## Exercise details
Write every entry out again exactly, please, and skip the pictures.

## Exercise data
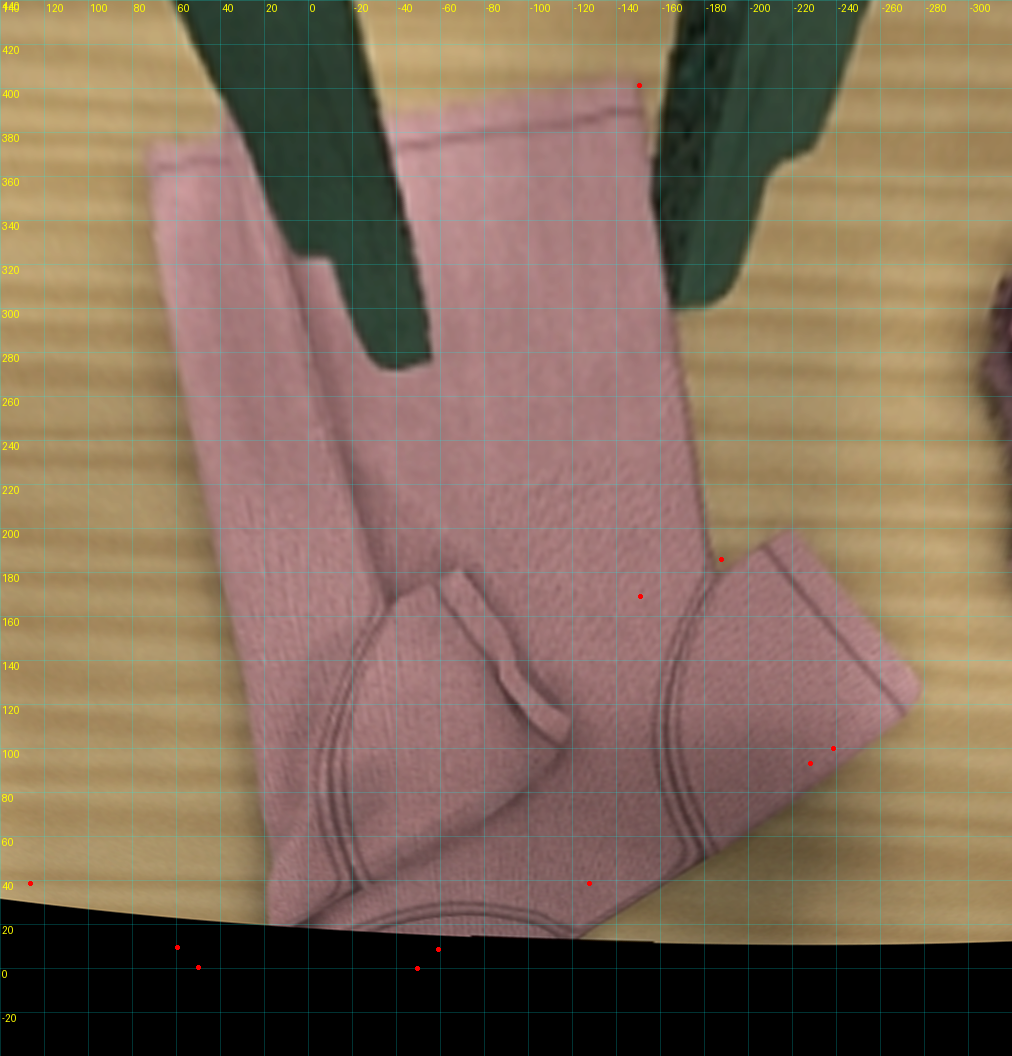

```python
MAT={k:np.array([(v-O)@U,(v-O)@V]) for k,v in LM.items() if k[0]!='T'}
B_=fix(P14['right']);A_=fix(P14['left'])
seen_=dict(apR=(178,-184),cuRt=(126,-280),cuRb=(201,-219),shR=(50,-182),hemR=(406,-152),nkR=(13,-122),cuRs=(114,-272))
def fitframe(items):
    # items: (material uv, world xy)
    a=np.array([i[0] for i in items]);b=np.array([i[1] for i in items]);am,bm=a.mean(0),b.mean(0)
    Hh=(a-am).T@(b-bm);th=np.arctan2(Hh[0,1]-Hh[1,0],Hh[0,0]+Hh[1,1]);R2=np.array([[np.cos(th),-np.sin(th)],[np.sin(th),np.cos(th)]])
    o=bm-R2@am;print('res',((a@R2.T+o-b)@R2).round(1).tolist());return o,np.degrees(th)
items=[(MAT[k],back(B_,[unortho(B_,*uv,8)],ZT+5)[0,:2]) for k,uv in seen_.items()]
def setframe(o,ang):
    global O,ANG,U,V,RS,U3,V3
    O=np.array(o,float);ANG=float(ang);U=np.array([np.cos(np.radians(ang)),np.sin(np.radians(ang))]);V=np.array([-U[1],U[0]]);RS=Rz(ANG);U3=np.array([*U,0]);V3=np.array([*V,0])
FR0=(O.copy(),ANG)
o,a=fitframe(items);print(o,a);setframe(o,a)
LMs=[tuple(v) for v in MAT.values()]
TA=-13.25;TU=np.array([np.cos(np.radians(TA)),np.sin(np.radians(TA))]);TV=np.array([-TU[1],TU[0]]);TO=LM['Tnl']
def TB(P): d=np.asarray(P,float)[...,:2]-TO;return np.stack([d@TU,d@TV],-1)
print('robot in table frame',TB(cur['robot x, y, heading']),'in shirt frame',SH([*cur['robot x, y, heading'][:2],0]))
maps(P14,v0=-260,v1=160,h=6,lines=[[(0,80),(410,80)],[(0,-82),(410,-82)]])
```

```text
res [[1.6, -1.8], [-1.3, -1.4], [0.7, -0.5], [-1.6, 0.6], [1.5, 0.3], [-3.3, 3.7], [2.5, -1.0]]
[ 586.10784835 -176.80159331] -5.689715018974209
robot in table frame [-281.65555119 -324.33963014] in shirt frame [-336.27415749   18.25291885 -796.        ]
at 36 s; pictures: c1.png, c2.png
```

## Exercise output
```python
MAT={k:np.array([(v-O)@U,(v-O)@V]) for k,v in LM.items() if k[0]!='T'}
B_=fix(P14['right']);A_=fix(P14['left'])
seen_=dict(apR=(178,-184),cuRt=(126,-280),cuRb=(201,-219),shR=(50,-182),hemR=(406,-152),nkR=(13,-122),cuRs=(114,-272))
def fitframe(items):
    # items: (material uv, world xy)
    a=np.array([i[0] for i in items]);b=np.array([i[1] for i in items]);am,bm=a.mean(0),b.mean(0)
    Hh=(a-am).T@(b-bm);th=np.arctan2(Hh[0,1]-Hh[1,0],Hh[0,0]+Hh[1,1]);R2=np.array([[np.cos(th),-np.sin(th)],[np.sin(th),np.cos(th)]])
    o=bm-R2@am;print('res',((a@R2.T+o-b)@R2).round(1).tolist());return o,np.degrees(th)
items=[(MAT[k],back(B_,[unortho(B_,*uv,8)],ZT+5)[0,:2]) for k,uv in seen_.items()]
def setframe(o,ang):
    global O,ANG,U,V,RS,U3,V3
    O=np.array(o,float);ANG=float(ang);U=np.array([np.cos(np.radians(ang)),np.sin(np.radians(ang))]);V=np.array([-U[1],U[0]]);RS=Rz(ANG);U3=np.array([*U,0]);V3=np.array([*V,0])
FR0=(O.copy(),ANG)
o,a=fitframe(items);print(o,a);setframe(o,a)
LMs=[tuple(v) for v in MAT.values()]
TA=-13.25;TU=np.array([np.cos(np.radians(TA)),np.sin(np.radians(TA))]);TV=np.array([-TU[1],TU[0]]);TO=LM['Tnl']
def TB(P): d=np.asarray(P,float)[...,:2]-TO;return np.stack([d@TU,d@TV],-1)
print('robot in table frame',TB(cur['robot x, y, heading']),'in shirt frame',SH([*cur['robot x, y, heading'][:2],0]))
maps(P14,v0=-260,v1=160,h=6,lines=[[(0,80),(410,80)],[(0,-82),(410,-82)]])
```

```text
res [[1.6, -1.8], [-1.3, -1.4], [0.7, -0.5], [-1.6, 0.6], [1.5, 0.3], [-3.3, 3.7], [2.5, -1.0]]
[ 586.10784835 -176.80159331] -5.689715018974209
robot in table frame [-281.65555119 -324.33963014] in shirt frame [-336.27415749   18.25291885 -796.        ]
at 36 s; pictures: c1.png, c2.png
```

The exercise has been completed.